Tem um acordo com o seu agente. “20 datas no máximo por ano.” É pouco, provocamos. Para já, seguem-se Ílhavo (4 de Setembro), Torres Vedras (17 de Setembro) e Freamunde (23 de Setembro). “Não lido com mudanças muito grandes”, sorri. E não é só isso. “E tenho também um trabalho a tempo inteiro.” Trabalha na câmara de Setúbal. “Adoro ser funcionária pública”, exclama. “Coordeno a equipa da juventude, fazemos a gestão de equipamentos como a Casa das Quatro Cabeças ou a Pousada da Juventude, ao mesmo tempo que se organiza eventos de arte e cultura.” E se um dia tiver que optar entre a música e Câmara?
“Sinto que ainda tenho aqui missões. Temos um plano de trabalho. Há mudanças que têm de ser feitas. Há dever para com a comunidade. Não estamos ali para defender os nossos próprios interesses. É malta que dá imenso de si para dar algo a quem vive aqui. Sinto que faço parte dessa vontade. E isso agrada-me, porque sozinha, mesmo que possa ser uma artista com alguma força na voz, sinto que ali, em equipa, também se conseguem fazer muitas coisas que não conseguiria como cantora.”
Vamos perder uma cantautora aos 38 anos, quando está a alcançar mais visibilidade? “Nada disso, já estou a pensar no terceiro disco”, assegura, pondo-se a divagar. “Se a música me desse um rendimento fixe criaria projectos de âmbito social e animal e cada vez mais vou desenhando essas ideias”, diz, apontando na direcção das árvores, ornamentadas nos troncos com motivos artesanais, criados no contexto de algumas actividades para a 3ª idade. “Ali é a escola primária do Peixe Frito, onde andei. A quantidade de crianças que ia para a escola sem pequeno-almoço era incrível. São esses paradoxos que me movem.
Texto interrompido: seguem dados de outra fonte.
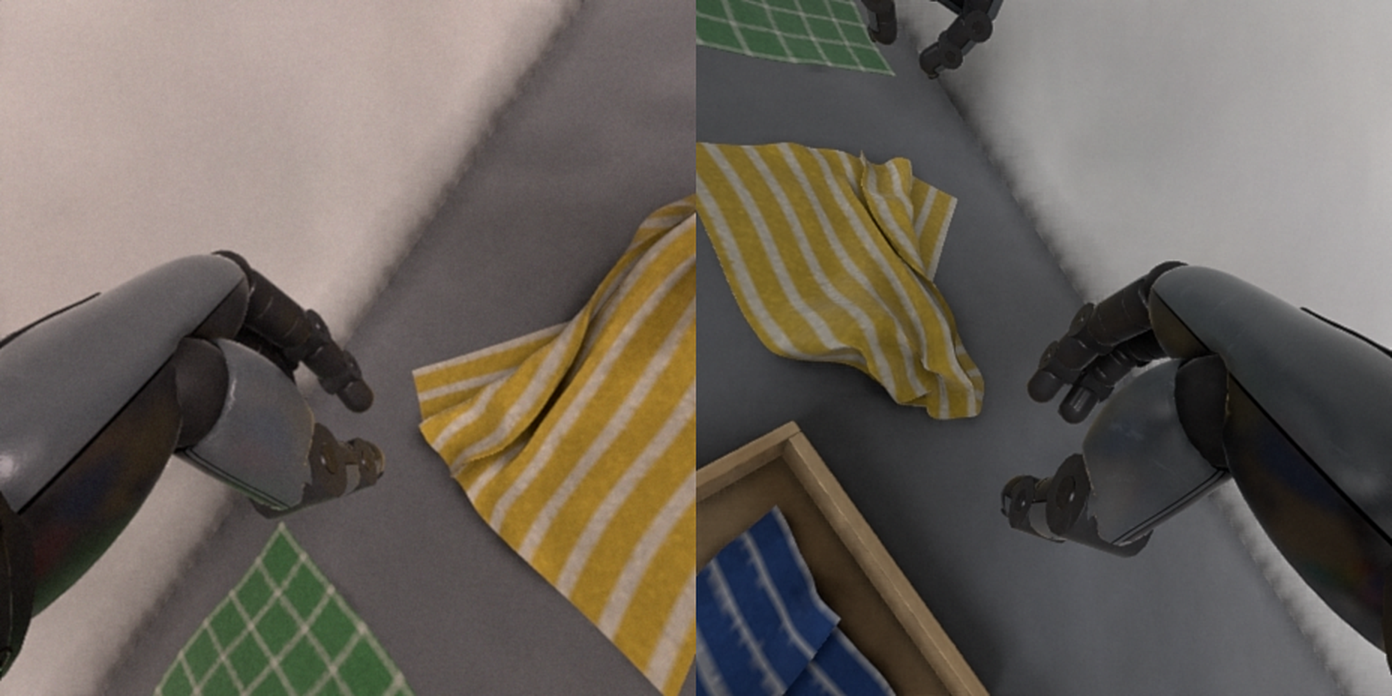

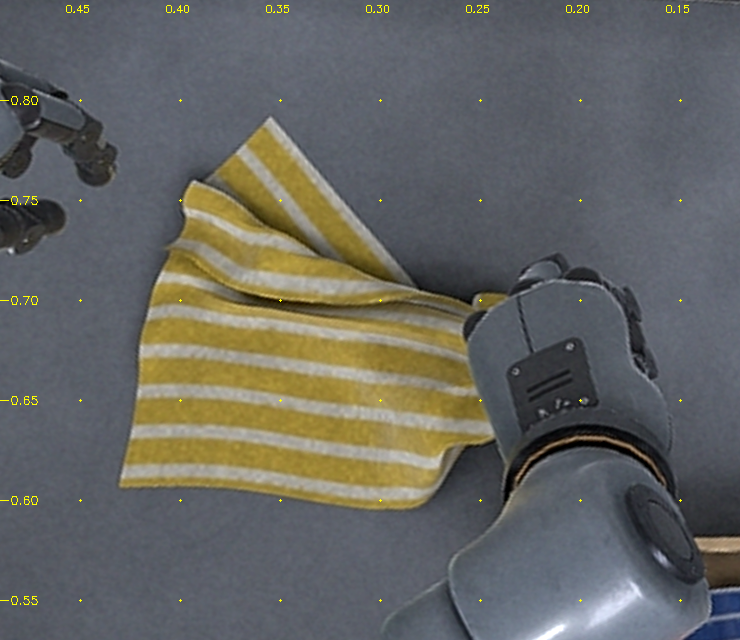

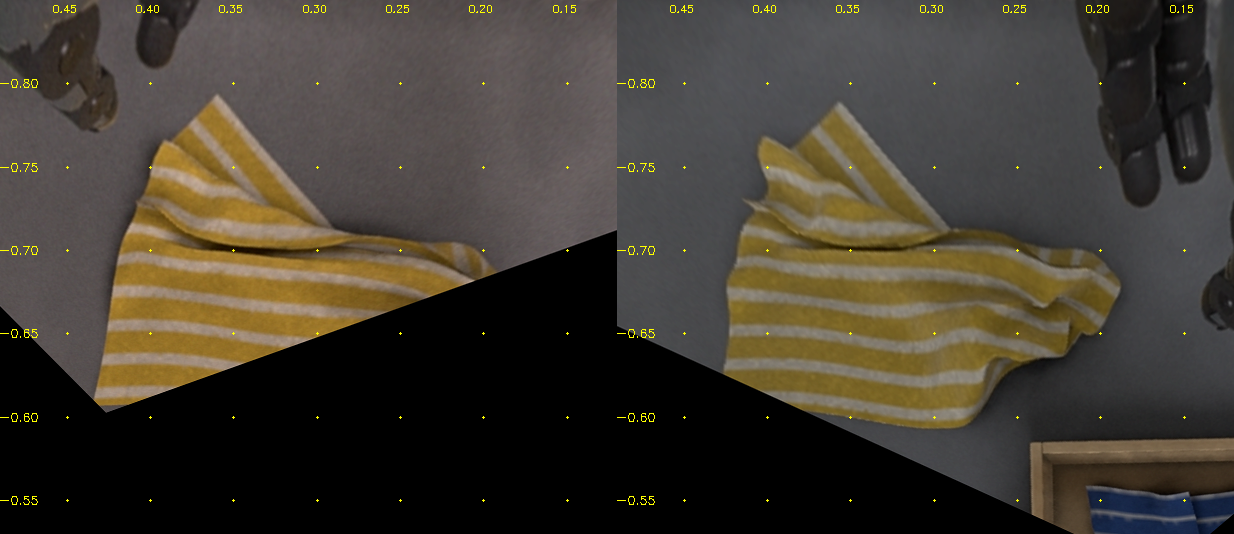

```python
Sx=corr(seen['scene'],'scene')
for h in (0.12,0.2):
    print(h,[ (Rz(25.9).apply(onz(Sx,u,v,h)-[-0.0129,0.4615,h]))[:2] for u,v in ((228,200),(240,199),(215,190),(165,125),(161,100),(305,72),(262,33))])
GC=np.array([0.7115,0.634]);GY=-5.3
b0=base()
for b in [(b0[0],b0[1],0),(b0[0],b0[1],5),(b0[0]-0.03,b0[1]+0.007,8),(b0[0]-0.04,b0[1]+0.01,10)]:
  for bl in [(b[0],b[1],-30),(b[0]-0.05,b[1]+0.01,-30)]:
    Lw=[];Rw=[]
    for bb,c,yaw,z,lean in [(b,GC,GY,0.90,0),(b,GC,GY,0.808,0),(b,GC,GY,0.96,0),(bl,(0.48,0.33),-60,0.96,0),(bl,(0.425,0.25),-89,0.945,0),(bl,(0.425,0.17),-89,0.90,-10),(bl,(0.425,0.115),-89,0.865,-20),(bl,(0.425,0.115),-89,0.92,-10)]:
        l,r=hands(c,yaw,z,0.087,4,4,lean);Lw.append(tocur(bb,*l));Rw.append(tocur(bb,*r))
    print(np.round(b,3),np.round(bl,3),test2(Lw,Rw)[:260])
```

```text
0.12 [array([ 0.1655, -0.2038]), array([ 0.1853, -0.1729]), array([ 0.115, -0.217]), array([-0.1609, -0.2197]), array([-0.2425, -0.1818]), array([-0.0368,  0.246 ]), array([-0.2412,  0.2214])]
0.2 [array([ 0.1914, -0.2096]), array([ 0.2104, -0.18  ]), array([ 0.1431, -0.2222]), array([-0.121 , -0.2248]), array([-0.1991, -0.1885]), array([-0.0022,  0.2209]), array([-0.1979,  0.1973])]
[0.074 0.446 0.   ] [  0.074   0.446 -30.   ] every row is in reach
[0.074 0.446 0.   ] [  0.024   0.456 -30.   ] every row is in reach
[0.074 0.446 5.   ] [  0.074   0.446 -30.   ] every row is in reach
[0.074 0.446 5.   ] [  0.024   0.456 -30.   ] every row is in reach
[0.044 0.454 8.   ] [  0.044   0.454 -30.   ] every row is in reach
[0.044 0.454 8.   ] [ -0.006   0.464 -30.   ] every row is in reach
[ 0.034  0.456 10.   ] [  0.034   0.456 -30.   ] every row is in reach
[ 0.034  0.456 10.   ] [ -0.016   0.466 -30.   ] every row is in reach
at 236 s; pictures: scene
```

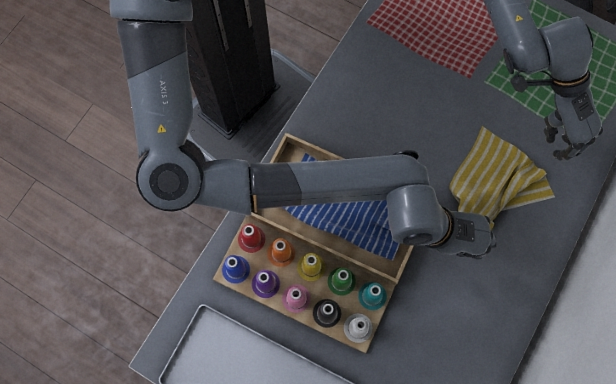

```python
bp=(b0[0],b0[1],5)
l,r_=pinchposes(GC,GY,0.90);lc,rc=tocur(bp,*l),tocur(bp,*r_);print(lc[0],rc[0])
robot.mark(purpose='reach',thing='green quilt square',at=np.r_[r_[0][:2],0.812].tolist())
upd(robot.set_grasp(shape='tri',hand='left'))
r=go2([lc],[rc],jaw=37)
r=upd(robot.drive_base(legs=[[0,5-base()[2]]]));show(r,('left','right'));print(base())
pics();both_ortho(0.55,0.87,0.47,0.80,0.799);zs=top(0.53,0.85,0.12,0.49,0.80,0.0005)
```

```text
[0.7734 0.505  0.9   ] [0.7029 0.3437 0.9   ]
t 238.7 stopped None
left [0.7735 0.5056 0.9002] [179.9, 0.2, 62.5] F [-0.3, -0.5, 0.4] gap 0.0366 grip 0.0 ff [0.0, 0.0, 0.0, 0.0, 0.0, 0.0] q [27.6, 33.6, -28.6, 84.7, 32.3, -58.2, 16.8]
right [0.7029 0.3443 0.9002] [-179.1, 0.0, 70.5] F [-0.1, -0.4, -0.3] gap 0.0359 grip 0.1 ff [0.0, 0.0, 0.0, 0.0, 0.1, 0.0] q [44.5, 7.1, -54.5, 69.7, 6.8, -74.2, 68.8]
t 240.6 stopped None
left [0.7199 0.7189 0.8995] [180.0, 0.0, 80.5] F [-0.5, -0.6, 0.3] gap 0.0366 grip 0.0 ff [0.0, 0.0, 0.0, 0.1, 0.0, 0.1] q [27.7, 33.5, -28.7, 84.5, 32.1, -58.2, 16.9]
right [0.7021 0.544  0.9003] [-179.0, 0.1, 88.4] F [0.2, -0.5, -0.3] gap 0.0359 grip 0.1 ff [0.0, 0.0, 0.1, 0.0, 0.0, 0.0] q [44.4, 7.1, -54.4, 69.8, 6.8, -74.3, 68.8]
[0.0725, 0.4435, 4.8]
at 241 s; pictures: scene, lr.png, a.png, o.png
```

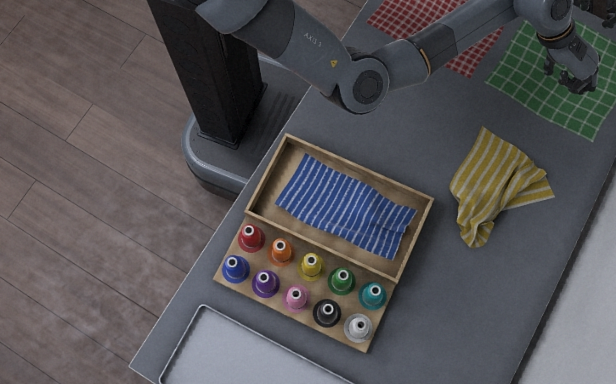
Por um lado, aprendemos na escola o quão importante é uma boa alimentação para a aprendizagem, por outro temos crianças que nem um copo de leite tomam antes de ir para a escola.”
E sem parar. “Tenho esse desejo de formar uma fundação do pequeno almoço, desenvolvendo um projecto junto de lugares menos favorecidos, acompanhando essa acção com estudos sérios, para se perceber o impacto que poderia ter no comportamento nas aulas, nas mudanças e no percurso dos miúdos.”
A competir com essa ambição estão as canções. Gosta de estar em casa a escrever, em volta da caligrafia, vendo as canções sair cá para fora. “Esse processo encanta-me e vivo-o com intensidade”, avalia. “Quando acabo uma canção bebo sempre um copo de vinho para celebrar.”
Texto publicado no jornal Público em Agosto de 2022.